RIPEC urges caution in changing tax policy

INCOME TAXES make up 22% of total tax revenue in Rhode Island, the same as nationwide, though the state government relies less on such taxes than either Massachusetts or Connecticut, RIPEC found.

PROVIDENCE – “Even in times of fiscal constraints, it is crucial to be thoughtful and understand the implications of tax policy changes before they are enacted,” the Rhode Island Public Expenditure Council said today in a statement accompanying its latest update on the state and local tax system.

“RIPEC urges caution when considering the many tax policy proposals before the General Assembly in the current fiscal environment,” the policy group said. “Effective tax policy legislation should have an economic impact analysis that clearly outlines the estimated impact on resident tax burdens, and the long- and short-term effects on economic development and competitiveness.

“Changes to the tax system designed to increase revenue must be carefully weighed against their potential to impact sales, investments and individual and business decisions,” RIPEC said. “Various bills introduced in the House and Senate have the potential to impact the State’s tax structure.”

One such measure – “The Economic Growth and Fairness Act of 2008,” (H-7950 and S-2668), which RIPEC described as “an omnibus bill which will have a significant impact on the personal income, sales, business and property taxes currently in law” – is slated for a public hearing this afternoon at 4:30 p.m. before the House Finance Committee. (READ MORE)

But, RIPEC said, “a thoughtful tax restructuring effort – distinct from a piecemeal approach – will enable the establishment of a tax system that reflects the Rhode Island of tomorrow instead of the Rhode Island of yesterday.”

For every $1,000 earned by residents, state and local governments in Rhode Island collect $122.68 in taxes, or 12.3 percent of personal income, RIPEC said in its 30-page report.
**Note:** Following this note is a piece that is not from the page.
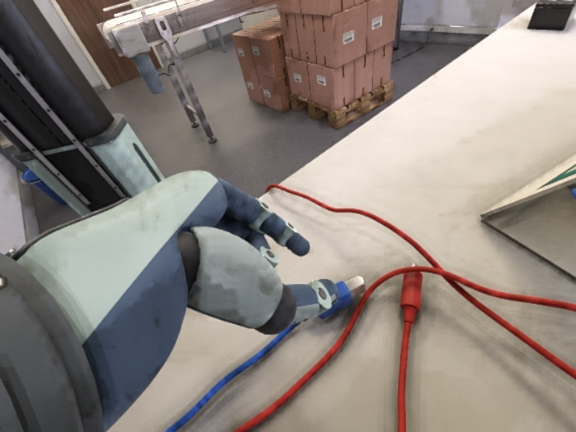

That tax burden is 8.7 percent above the national average and ranks Rhode Island 7th highest among the 50 states – ahead of both Connecticut (11th highest, with collections amounting to 11.9 percent of personal income) and Massachusetts (34th highest, with collections of 10.7 percent).

Personal income taxes are the largest source of revenue for all three states, the group found. But Rhode Island relies less on the personal income tax than its neighbors, placing a greater reliance on general sales taxes and use taxes to fund public services.

“Before any changes to the state’s tax policy are made, the impact must be carefully considered, using the most recent data available, to ensure that the resulting state-local tax structure is equitable, fair, balanced and serves to strengthen the state’s economy – in both the short term as well as the long term,” RIPEC said.

In upcoming weeks, the group said, it “will be releasing a comprehensive report … that will provide further analysis to help the discussion and highlight issues for consideration before any changes are made.”

The Rhode Island Public Expenditure Council is an business-backed nonprofit and nonpartisan public policy research and education organization. For more information, including the full “RIPEC Report on Rhode Island’s State and Local Tax System,” visit www.ripec.com.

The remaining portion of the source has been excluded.